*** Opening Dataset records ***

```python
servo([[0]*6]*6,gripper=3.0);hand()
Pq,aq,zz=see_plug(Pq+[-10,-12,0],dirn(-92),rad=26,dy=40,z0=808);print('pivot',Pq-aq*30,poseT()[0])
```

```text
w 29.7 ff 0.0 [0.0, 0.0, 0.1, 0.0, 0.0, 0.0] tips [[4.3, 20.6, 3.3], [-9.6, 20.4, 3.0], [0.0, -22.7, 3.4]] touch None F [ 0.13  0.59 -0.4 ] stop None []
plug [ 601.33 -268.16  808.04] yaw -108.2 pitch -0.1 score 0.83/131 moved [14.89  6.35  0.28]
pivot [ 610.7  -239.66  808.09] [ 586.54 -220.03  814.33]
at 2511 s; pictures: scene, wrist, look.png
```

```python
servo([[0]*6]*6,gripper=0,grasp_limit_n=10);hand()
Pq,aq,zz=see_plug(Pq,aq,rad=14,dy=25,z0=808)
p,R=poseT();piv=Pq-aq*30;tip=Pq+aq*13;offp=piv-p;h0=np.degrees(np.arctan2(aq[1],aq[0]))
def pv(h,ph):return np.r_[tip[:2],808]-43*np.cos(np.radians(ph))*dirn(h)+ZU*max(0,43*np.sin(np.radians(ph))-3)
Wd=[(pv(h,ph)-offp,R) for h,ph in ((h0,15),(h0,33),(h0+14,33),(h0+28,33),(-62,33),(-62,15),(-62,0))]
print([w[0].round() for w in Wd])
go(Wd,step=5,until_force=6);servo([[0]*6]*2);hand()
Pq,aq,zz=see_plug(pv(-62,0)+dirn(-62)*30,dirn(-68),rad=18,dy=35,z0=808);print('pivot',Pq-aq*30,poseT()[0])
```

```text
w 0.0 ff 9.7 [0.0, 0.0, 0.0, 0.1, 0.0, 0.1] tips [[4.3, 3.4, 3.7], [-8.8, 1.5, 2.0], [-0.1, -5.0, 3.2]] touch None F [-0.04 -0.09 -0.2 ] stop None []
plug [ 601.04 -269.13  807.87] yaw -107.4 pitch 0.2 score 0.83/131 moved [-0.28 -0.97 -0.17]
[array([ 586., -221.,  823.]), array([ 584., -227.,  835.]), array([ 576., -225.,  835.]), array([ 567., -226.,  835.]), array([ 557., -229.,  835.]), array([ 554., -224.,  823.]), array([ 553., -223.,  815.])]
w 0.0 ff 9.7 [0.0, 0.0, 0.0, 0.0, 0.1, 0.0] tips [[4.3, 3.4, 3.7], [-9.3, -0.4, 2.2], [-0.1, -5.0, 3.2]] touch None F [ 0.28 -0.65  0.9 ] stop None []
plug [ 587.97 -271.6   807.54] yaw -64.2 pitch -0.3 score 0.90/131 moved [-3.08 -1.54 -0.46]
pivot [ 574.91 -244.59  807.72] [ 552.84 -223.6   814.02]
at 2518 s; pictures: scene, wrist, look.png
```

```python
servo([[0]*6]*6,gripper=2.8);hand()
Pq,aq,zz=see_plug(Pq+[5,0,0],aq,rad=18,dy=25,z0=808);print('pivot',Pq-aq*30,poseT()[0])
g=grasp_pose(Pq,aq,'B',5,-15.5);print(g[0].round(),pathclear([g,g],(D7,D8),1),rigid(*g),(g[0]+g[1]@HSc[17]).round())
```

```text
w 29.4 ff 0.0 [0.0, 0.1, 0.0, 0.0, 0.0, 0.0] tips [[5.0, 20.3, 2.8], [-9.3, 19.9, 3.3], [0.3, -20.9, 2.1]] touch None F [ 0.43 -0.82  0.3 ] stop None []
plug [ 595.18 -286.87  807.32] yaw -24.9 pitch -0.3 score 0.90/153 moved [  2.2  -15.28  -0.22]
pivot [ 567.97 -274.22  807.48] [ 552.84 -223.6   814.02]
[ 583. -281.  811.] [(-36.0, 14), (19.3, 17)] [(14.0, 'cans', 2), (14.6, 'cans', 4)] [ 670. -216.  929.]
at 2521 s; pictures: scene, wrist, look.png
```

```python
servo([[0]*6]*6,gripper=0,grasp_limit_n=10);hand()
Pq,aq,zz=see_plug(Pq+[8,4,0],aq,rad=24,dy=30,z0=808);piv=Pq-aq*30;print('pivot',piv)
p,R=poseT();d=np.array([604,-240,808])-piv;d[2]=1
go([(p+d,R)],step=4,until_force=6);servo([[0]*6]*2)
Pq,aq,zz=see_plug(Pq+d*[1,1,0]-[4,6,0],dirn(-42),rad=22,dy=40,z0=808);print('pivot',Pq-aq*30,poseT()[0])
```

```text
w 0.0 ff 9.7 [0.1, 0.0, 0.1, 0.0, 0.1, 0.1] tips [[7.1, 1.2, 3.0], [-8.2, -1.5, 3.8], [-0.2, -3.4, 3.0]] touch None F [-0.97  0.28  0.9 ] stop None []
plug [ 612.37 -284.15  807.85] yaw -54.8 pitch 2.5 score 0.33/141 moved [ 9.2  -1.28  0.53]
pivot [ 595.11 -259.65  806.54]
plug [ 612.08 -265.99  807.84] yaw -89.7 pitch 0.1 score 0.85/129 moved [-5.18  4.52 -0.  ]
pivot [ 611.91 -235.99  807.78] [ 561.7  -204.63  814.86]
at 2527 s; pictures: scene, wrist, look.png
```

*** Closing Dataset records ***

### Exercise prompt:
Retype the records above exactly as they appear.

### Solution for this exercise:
```python
servo([[0]*6]*6,gripper=3.0);hand()
Pq,aq,zz=see_plug(Pq+[-10,-12,0],dirn(-92),rad=26,dy=40,z0=808);print('pivot',Pq-aq*30,poseT()[0])
```

```text
w 29.7 ff 0.0 [0.0, 0.0, 0.1, 0.0, 0.0, 0.0] tips [[4.3, 20.6, 3.3], [-9.6, 20.4, 3.0], [0.0, -22.7, 3.4]] touch None F [ 0.13  0.59 -0.4 ] stop None []
plug [ 601.33 -268.16  808.04] yaw -108.2 pitch -0.1 score 0.83/131 moved [14.89  6.35  0.28]
pivot [ 610.7  -239.66  808.09] [ 586.54 -220.03  814.33]
at 2511 s; pictures: scene, wrist, look.png
```

```python
servo([[0]*6]*6,gripper=0,grasp_limit_n=10);hand()
Pq,aq,zz=see_plug(Pq,aq,rad=14,dy=25,z0=808)
p,R=poseT();piv=Pq-aq*30;tip=Pq+aq*13;offp=piv-p;h0=np.degrees(np.arctan2(aq[1],aq[0]))
def pv(h,ph):return np.r_[tip[:2],808]-43*np.cos(np.radians(ph))*dirn(h)+ZU*max(0,43*np.sin(np.radians(ph))-3)
Wd=[(pv(h,ph)-offp,R) for h,ph in ((h0,15),(h0,33),(h0+14,33),(h0+28,33),(-62,33),(-62,15),(-62,0))]
print([w[0].round() for w in Wd])
go(Wd,step=5,until_force=6);servo([[0]*6]*2);hand()
Pq,aq,zz=see_plug(pv(-62,0)+dirn(-62)*30,dirn(-68),rad=18,dy=35,z0=808);print('pivot',Pq-aq*30,poseT()[0])
```

```text
w 0.0 ff 9.7 [0.0, 0.0, 0.0, 0.1, 0.0, 0.1] tips [[4.3, 3.4, 3.7], [-8.8, 1.5, 2.0], [-0.1, -5.0, 3.2]] touch None F [-0.04 -0.09 -0.2 ] stop None []
plug [ 601.04 -269.13  807.87] yaw -107.4 pitch 0.2 score 0.83/131 moved [-0.28 -0.97 -0.17]
[array([ 586., -221.,  823.]), array([ 584., -227.,  835.]), array([ 576., -225.,  835.]), array([ 567., -226.,  835.]), array([ 557., -229.,  835.]), array([ 554., -224.,  823.]), array([ 553., -223.,  815.])]
w 0.0 ff 9.7 [0.0, 0.0, 0.0, 0.0, 0.1, 0.0] tips [[4.3, 3.4, 3.7], [-9.3, -0.4, 2.2], [-0.1, -5.0, 3.2]] touch None F [ 0.28 -0.65  0.9 ] stop None []
plug [ 587.97 -271.6   807.54] yaw -64.2 pitch -0.3 score 0.90/131 moved [-3.08 -1.54 -0.46]
pivot [ 574.91 -244.59  807.72] [ 552.84 -223.6   814.02]
at 2518 s; pictures: scene, wrist, look.png
```

```python
servo([[0]*6]*6,gripper=2.8);hand()
Pq,aq,zz=see_plug(Pq+[5,0,0],aq,rad=18,dy=25,z0=808);print('pivot',Pq-aq*30,poseT()[0])
g=grasp_pose(Pq,aq,'B',5,-15.5);print(g[0].round(),pathclear([g,g],(D7,D8),1),rigid(*g),(g[0]+g[1]@HSc[17]).round())
```

```text
w 29.4 ff 0.0 [0.0, 0.1, 0.0, 0.0, 0.0, 0.0] tips [[5.0, 20.3, 2.8], [-9.3, 19.9, 3.3], [0.3, -20.9, 2.1]] touch None F [ 0.43 -0.82  0.3 ] stop None []
plug [ 595.18 -286.87  807.32] yaw -24.9 pitch -0.3 score 0.90/153 moved [  2.2  -15.28  -0.22]
pivot [ 567.97 -274.22  807.48] [ 552.84 -223.6   814.02]
[ 583. -281.  811.] [(-36.0, 14), (19.3, 17)] [(14.0, 'cans', 2), (14.6, 'cans', 4)] [ 670. -216.  929.]
at 2521 s; pictures: scene, wrist, look.png
```

```python
servo([[0]*6]*6,gripper=0,grasp_limit_n=10);hand()
Pq,aq,zz=see_plug(Pq+[8,4,0],aq,rad=24,dy=30,z0=808);piv=Pq-aq*30;print('pivot',piv)
p,R=poseT();d=np.array([604,-240,808])-piv;d[2]=1
go([(p+d,R)],step=4,until_force=6);servo([[0]*6]*2)
Pq,aq,zz=see_plug(Pq+d*[1,1,0]-[4,6,0],dirn(-42),rad=22,dy=40,z0=808);print('pivot',Pq-aq*30,poseT()[0])
```

```text
w 0.0 ff 9.7 [0.1, 0.0, 0.1, 0.0, 0.1, 0.1] tips [[7.1, 1.2, 3.0], [-8.2, -1.5, 3.8], [-0.2, -3.4, 3.0]] touch None F [-0.97  0.28  0.9 ] stop None []
plug [ 612.37 -284.15  807.85] yaw -54.8 pitch 2.5 score 0.33/141 moved [ 9.2  -1.28  0.53]
pivot [ 595.11 -259.65  806.54]
plug [ 612.08 -265.99  807.84] yaw -89.7 pitch 0.1 score 0.85/129 moved [-5.18  4.52 -0.  ]
pivot [ 611.91 -235.99  807.78] [ 561.7  -204.63  814.86]
at 2527 s; pictures: scene, wrist, look.png
```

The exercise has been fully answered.